A view of the Time Tree with ancient individuals from the Remote Oceania.

Ötzi the Iceman

Ötzi the Iceman, from the Alps between Austria and Italy, who lived over 5,000 years ago, has paternal line relatives in present-day Brazil, Germany, United Kingdom, Ireland and Czech Republic, in addition to Italy, Pakistan and Saudi Arabia (not shown).
A view of the Time Tree where Ötzi the Iceman appears.

Oxford 4

Y-DNA haplogroup R-BY67003 represents the ancestor of Oxford 4 (VK166), a Dane Viking found in St John’s College, Oxford. He is believed to have been killed in the St Brice’s Day massacre on November 13, 1002 CE. His closest paternal line relatives are 3 Big Y customers with self-reported paternal line ancestry from England and the United States.
A view of the Time Tree where Oxford 4 appears.

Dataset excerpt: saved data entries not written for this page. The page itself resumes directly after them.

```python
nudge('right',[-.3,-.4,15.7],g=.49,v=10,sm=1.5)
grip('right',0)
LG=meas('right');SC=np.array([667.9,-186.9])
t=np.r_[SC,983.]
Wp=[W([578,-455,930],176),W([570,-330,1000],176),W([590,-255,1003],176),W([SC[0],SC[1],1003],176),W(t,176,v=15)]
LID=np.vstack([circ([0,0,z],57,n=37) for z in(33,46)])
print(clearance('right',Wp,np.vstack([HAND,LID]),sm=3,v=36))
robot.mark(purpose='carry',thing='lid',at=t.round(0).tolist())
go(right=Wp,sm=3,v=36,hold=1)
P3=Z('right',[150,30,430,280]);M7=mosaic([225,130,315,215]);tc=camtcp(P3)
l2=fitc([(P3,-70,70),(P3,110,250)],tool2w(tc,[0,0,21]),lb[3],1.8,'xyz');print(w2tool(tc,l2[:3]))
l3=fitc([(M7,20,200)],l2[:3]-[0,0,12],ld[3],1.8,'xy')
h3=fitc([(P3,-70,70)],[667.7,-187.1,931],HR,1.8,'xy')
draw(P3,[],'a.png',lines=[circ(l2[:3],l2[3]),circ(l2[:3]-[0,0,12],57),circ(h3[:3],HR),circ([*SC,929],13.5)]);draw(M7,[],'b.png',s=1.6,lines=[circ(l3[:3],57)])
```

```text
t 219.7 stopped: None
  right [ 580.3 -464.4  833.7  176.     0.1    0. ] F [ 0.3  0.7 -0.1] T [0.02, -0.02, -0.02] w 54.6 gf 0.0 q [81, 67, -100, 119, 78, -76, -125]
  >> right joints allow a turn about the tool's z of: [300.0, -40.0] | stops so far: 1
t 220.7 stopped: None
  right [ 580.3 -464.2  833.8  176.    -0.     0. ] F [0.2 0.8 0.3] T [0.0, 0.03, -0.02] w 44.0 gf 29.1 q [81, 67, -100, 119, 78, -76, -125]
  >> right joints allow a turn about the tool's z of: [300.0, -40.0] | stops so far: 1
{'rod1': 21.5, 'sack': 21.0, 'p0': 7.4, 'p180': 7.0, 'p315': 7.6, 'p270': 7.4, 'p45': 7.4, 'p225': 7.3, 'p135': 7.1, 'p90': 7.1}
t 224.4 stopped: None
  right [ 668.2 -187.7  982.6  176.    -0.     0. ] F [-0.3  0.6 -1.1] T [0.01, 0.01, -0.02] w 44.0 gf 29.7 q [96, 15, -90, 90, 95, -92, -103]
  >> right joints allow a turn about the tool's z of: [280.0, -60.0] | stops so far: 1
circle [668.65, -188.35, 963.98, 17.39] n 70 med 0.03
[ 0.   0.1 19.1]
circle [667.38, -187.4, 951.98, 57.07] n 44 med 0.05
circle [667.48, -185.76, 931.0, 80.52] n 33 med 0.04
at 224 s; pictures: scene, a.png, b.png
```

FamilyTreeDNA Testers in the Time Tree

And last but not least, there is a great number of DNA testers, the leaves of the tree, spanning a hundred years of relatively recent birth dates.
A view of the Time Tree with current testers shown.

The Time Tree shows a genetic family tree of direct paternal lineages on a time scale. It shows how you are related to other people from the past and present and when your shared ancestors are estimated to have lived.

To get started, visit FamilyTreeDNA Discover!

Technical Details

  • The Discover reports are updated on a weekly basis, so it will take about a week before new test results, branches, ancient, and notable samples are visible on the Time Tree.
  • When you look at older haplogroups with many testers, Present-day Testers are automatically hidden because of display limitations. Ancient and Notable connections remain visible.
  • The Present-Day tester flag icons are positioned at the approximate birth year of the person, rounded to the nearest 25 years (roughly one generation). If the user has not specified a birth date, the Time Tree defaults to the year 1950. You can configure the birth year in your FamilyTreeDNA Account Settings. Specifying your birth year can also help improve the TMRCA estimates.